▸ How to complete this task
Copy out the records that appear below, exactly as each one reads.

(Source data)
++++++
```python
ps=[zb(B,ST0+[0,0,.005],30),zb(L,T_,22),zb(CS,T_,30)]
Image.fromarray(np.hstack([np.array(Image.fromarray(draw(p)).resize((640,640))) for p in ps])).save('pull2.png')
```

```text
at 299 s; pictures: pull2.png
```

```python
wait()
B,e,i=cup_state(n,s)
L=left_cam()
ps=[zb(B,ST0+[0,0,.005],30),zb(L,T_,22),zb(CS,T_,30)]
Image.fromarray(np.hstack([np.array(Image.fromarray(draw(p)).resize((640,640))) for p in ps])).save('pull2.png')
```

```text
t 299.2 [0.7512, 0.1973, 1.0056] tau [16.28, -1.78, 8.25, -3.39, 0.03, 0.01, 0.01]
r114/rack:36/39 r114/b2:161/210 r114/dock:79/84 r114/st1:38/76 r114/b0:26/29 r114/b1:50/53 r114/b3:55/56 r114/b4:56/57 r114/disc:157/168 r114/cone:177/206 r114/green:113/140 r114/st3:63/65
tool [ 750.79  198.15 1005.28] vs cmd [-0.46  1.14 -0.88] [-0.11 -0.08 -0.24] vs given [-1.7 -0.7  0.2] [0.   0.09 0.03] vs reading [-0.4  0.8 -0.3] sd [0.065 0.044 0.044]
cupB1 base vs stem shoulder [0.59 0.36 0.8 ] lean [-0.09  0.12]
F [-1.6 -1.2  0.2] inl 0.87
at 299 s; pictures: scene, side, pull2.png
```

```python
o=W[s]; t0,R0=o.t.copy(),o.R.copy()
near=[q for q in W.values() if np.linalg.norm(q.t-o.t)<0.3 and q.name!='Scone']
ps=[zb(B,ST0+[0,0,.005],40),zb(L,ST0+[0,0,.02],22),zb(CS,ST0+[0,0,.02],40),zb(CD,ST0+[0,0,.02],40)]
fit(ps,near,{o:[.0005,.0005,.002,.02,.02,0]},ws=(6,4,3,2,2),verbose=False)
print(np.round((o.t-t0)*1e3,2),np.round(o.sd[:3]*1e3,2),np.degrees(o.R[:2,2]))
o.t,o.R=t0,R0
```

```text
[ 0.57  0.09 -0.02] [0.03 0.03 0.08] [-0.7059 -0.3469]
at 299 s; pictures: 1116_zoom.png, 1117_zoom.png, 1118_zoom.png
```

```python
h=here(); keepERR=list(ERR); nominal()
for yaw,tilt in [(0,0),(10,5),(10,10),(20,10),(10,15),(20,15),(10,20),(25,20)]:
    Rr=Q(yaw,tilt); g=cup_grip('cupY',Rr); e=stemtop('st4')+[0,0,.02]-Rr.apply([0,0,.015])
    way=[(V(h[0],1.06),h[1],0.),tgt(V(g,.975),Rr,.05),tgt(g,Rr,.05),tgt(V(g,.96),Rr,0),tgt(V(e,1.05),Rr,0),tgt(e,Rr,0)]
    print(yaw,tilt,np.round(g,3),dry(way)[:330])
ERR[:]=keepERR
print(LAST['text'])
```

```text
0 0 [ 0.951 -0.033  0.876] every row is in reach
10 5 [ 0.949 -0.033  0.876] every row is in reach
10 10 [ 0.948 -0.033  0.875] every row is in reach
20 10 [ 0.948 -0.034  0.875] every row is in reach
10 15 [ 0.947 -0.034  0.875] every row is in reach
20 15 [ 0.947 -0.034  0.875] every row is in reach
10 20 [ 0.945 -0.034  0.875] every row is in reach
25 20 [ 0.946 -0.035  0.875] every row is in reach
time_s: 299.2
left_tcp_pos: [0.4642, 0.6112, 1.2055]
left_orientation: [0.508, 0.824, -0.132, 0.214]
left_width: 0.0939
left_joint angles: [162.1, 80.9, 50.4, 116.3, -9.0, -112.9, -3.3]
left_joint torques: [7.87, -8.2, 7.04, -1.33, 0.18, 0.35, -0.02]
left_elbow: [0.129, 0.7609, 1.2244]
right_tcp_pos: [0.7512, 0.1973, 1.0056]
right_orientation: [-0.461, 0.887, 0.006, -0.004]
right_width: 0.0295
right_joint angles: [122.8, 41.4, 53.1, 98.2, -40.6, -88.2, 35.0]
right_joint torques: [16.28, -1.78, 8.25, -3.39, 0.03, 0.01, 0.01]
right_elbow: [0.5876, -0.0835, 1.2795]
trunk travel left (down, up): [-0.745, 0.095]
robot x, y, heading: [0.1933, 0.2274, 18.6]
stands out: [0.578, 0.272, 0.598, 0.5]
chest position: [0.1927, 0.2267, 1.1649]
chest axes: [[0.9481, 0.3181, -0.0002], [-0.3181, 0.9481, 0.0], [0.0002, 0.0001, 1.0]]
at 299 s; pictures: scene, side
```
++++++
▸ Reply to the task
```python
ps=[zb(B,ST0+[0,0,.005],30),zb(L,T_,22),zb(CS,T_,30)]
Image.fromarray(np.hstack([np.array(Image.fromarray(draw(p)).resize((640,640))) for p in ps])).save('pull2.png')
```

```text
at 299 s; pictures: pull2.png
```

```python
wait()
B,e,i=cup_state(n,s)
L=left_cam()
ps=[zb(B,ST0+[0,0,.005],30),zb(L,T_,22),zb(CS,T_,30)]
Image.fromarray(np.hstack([np.array(Image.fromarray(draw(p)).resize((640,640))) for p in ps])).save('pull2.png')
```

```text
t 299.2 [0.7512, 0.1973, 1.0056] tau [16.28, -1.78, 8.25, -3.39, 0.03, 0.01, 0.01]
r114/rack:36/39 r114/b2:161/210 r114/dock:79/84 r114/st1:38/76 r114/b0:26/29 r114/b1:50/53 r114/b3:55/56 r114/b4:56/57 r114/disc:157/168 r114/cone:177/206 r114/green:113/140 r114/st3:63/65
tool [ 750.79  198.15 1005.28] vs cmd [-0.46  1.14 -0.88] [-0.11 -0.08 -0.24] vs given [-1.7 -0.7  0.2] [0.   0.09 0.03] vs reading [-0.4  0.8 -0.3] sd [0.065 0.044 0.044]
cupB1 base vs stem shoulder [0.59 0.36 0.8 ] lean [-0.09  0.12]
F [-1.6 -1.2  0.2] inl 0.87
at 299 s; pictures: scene, side, pull2.png
```

```python
o=W[s]; t0,R0=o.t.copy(),o.R.copy()
near=[q for q in W.values() if np.linalg.norm(q.t-o.t)<0.3 and q.name!='Scone']
ps=[zb(B,ST0+[0,0,.005],40),zb(L,ST0+[0,0,.02],22),zb(CS,ST0+[0,0,.02],40),zb(CD,ST0+[0,0,.02],40)]
fit(ps,near,{o:[.0005,.0005,.002,.02,.02,0]},ws=(6,4,3,2,2),verbose=False)
print(np.round((o.t-t0)*1e3,2),np.round(o.sd[:3]*1e3,2),np.degrees(o.R[:2,2]))
o.t,o.R=t0,R0
```

```text
[ 0.57  0.09 -0.02] [0.03 0.03 0.08] [-0.7059 -0.3469]
at 299 s; pictures: 1116_zoom.png, 1117_zoom.png, 1118_zoom.png
```

```python
h=here(); keepERR=list(ERR); nominal()
for yaw,tilt in [(0,0),(10,5),(10,10),(20,10),(10,15),(20,15),(10,20),(25,20)]:
    Rr=Q(yaw,tilt); g=cup_grip('cupY',Rr); e=stemtop('st4')+[0,0,.02]-Rr.apply([0,0,.015])
    way=[(V(h[0],1.06),h[1],0.),tgt(V(g,.975),Rr,.05),tgt(g,Rr,.05),tgt(V(g,.96),Rr,0),tgt(V(e,1.05),Rr,0),tgt(e,Rr,0)]
    print(yaw,tilt,np.round(g,3),dry(way)[:330])
ERR[:]=keepERR
print(LAST['text'])
```

```text
0 0 [ 0.951 -0.033  0.876] every row is in reach
10 5 [ 0.949 -0.033  0.876] every row is in reach
10 10 [ 0.948 -0.033  0.875] every row is in reach
20 10 [ 0.948 -0.034  0.875] every row is in reach
10 15 [ 0.947 -0.034  0.875] every row is in reach
20 15 [ 0.947 -0.034  0.875] every row is in reach
10 20 [ 0.945 -0.034  0.875] every row is in reach
25 20 [ 0.946 -0.035  0.875] every row is in reach
time_s: 299.2
left_tcp_pos: [0.4642, 0.6112, 1.2055]
left_orientation: [0.508, 0.824, -0.132, 0.214]
left_width: 0.0939
left_joint angles: [162.1, 80.9, 50.4, 116.3, -9.0, -112.9, -3.3]
left_joint torques: [7.87, -8.2, 7.04, -1.33, 0.18, 0.35, -0.02]
left_elbow: [0.129, 0.7609, 1.2244]
right_tcp_pos: [0.7512, 0.1973, 1.0056]
right_orientation: [-0.461, 0.887, 0.006, -0.004]
right_width: 0.0295
right_joint angles: [122.8, 41.4, 53.1, 98.2, -40.6, -88.2, 35.0]
right_joint torques: [16.28, -1.78, 8.25, -3.39, 0.03, 0.01, 0.01]
right_elbow: [0.5876, -0.0835, 1.2795]
trunk travel left (down, up): [-0.745, 0.095]
robot x, y, heading: [0.1933, 0.2274, 18.6]
stands out: [0.578, 0.272, 0.598, 0.5]
chest position: [0.1927, 0.2267, 1.1649]
chest axes: [[0.9481, 0.3181, -0.0002], [-0.3181, 0.9481, 0.0], [0.0002, 0.0001, 1.0]]
at 299 s; pictures: scene, side
```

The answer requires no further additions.